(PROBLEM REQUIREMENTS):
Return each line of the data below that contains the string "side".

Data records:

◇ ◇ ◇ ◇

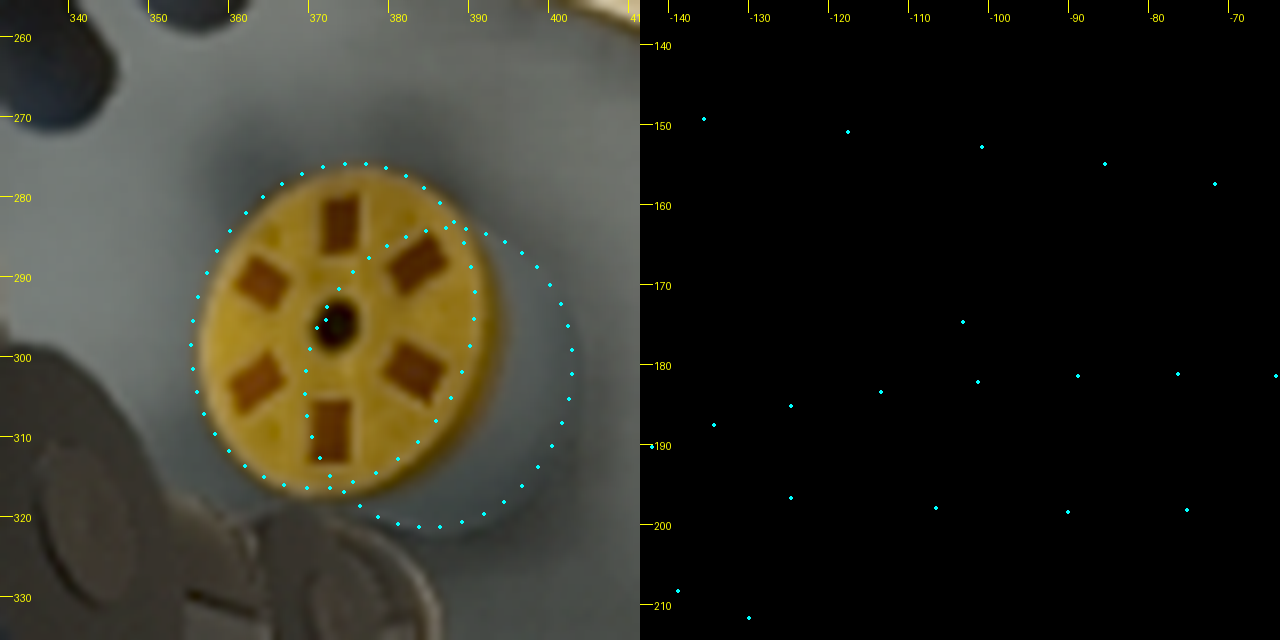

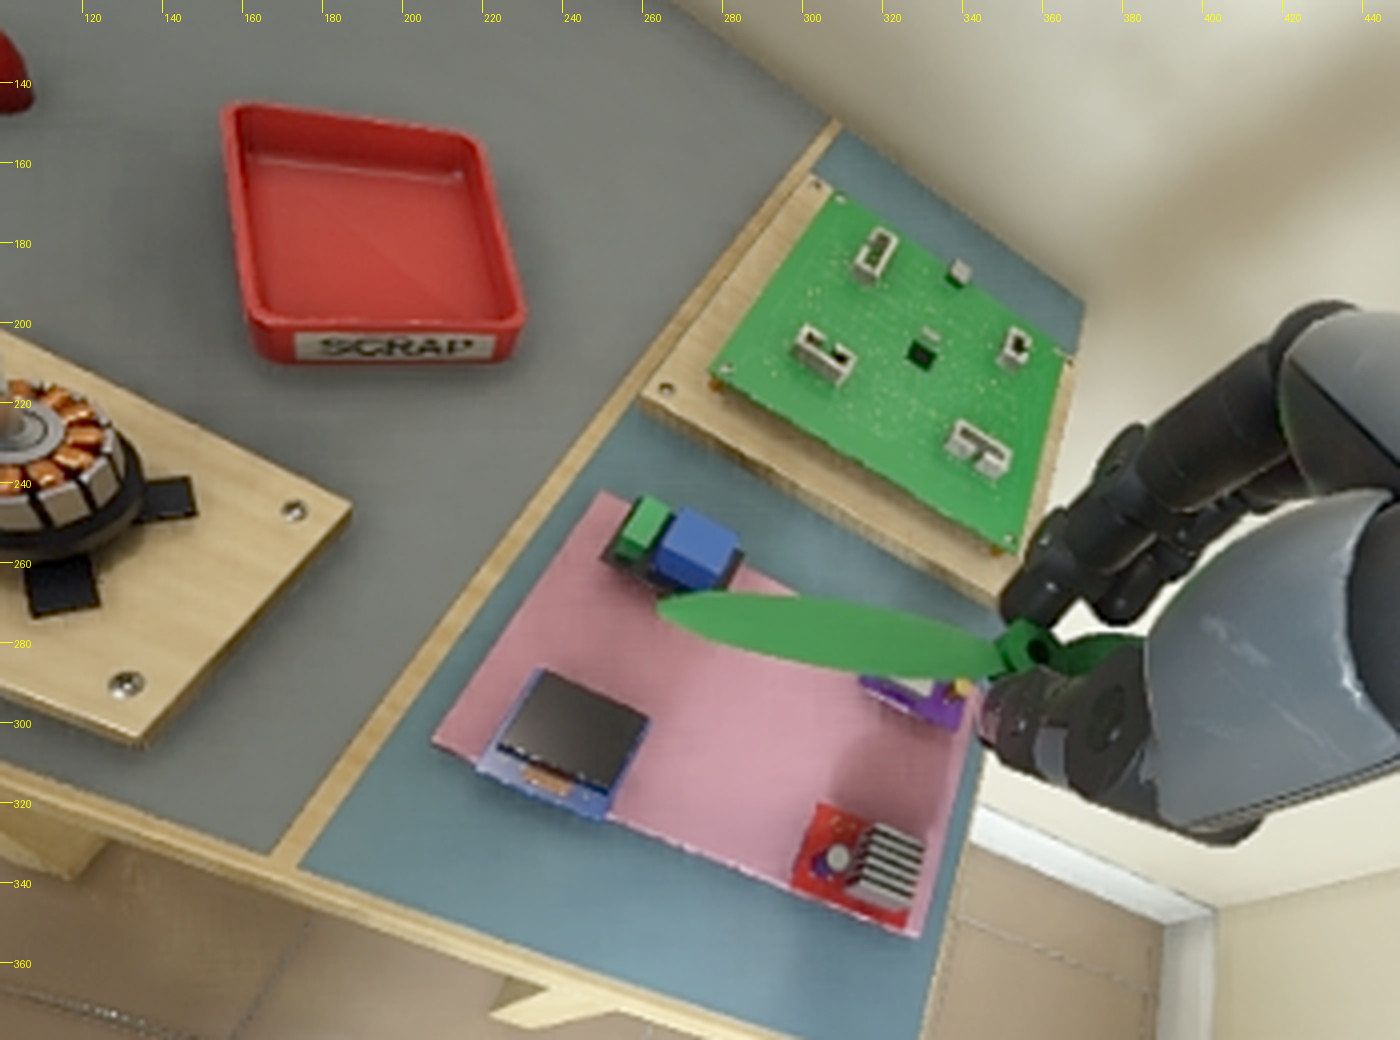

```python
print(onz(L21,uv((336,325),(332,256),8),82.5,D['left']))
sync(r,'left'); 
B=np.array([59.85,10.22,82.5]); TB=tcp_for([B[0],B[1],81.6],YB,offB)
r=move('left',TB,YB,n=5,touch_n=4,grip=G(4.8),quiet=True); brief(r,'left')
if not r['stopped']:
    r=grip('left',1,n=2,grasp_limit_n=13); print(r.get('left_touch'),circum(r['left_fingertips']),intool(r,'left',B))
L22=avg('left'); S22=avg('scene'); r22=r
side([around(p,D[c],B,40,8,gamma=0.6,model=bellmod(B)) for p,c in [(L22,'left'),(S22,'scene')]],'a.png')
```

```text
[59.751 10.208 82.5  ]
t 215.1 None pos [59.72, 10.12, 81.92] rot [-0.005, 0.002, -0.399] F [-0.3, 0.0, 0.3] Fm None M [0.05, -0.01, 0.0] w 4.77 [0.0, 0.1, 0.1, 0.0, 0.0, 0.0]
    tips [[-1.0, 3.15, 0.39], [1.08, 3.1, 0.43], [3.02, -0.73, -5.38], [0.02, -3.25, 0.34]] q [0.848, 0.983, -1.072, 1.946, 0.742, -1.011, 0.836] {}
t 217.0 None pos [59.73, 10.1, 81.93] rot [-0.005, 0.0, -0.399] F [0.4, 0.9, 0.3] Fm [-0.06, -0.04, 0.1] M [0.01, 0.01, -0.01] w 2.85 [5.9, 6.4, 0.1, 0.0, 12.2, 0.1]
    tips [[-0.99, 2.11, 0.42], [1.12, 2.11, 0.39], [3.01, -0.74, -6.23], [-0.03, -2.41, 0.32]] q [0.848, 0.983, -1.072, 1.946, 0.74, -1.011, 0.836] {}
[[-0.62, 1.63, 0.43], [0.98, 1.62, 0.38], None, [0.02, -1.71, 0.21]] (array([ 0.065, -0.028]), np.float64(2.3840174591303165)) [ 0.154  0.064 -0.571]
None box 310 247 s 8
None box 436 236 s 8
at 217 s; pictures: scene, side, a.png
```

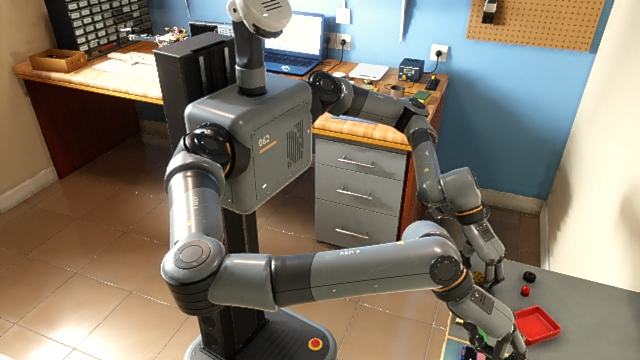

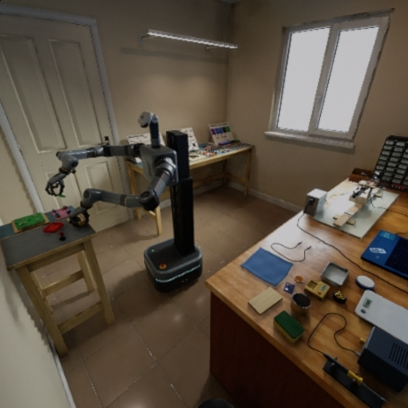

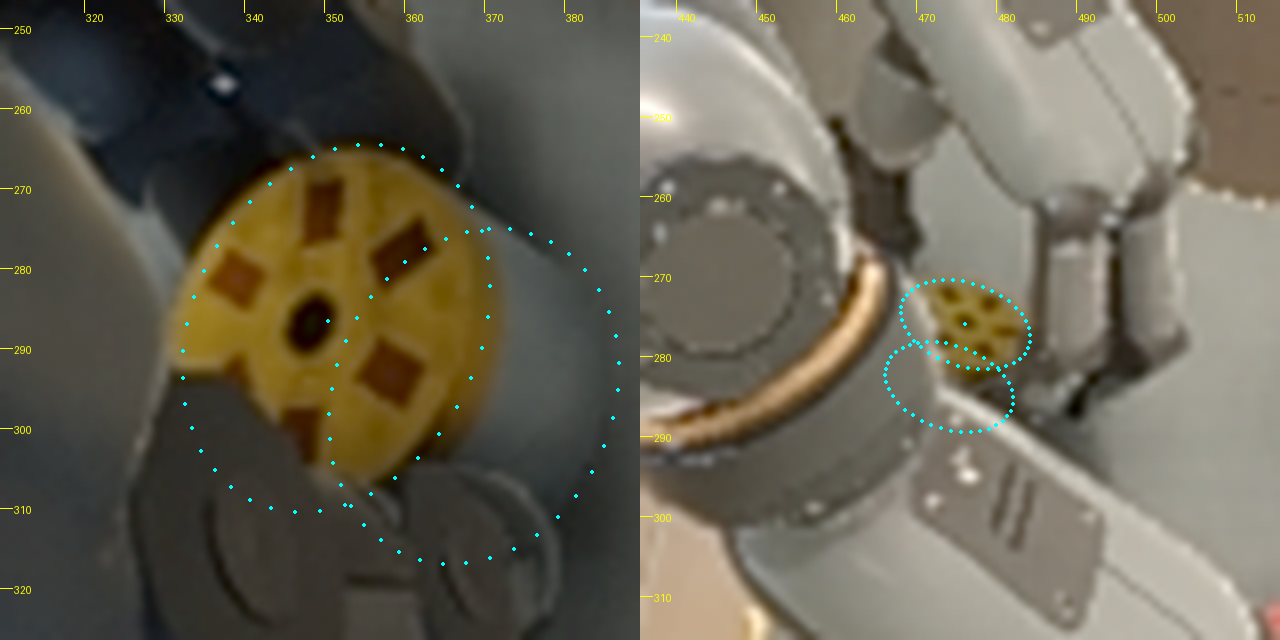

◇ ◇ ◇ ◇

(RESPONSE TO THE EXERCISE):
side([around(p,D[c],B,40,8,gamma=0.6,model=bellmod(B)) for p,c in [(L22,'left'),(S22,'scene')]],'a.png')
at 217 s; pictures: scene, side, a.png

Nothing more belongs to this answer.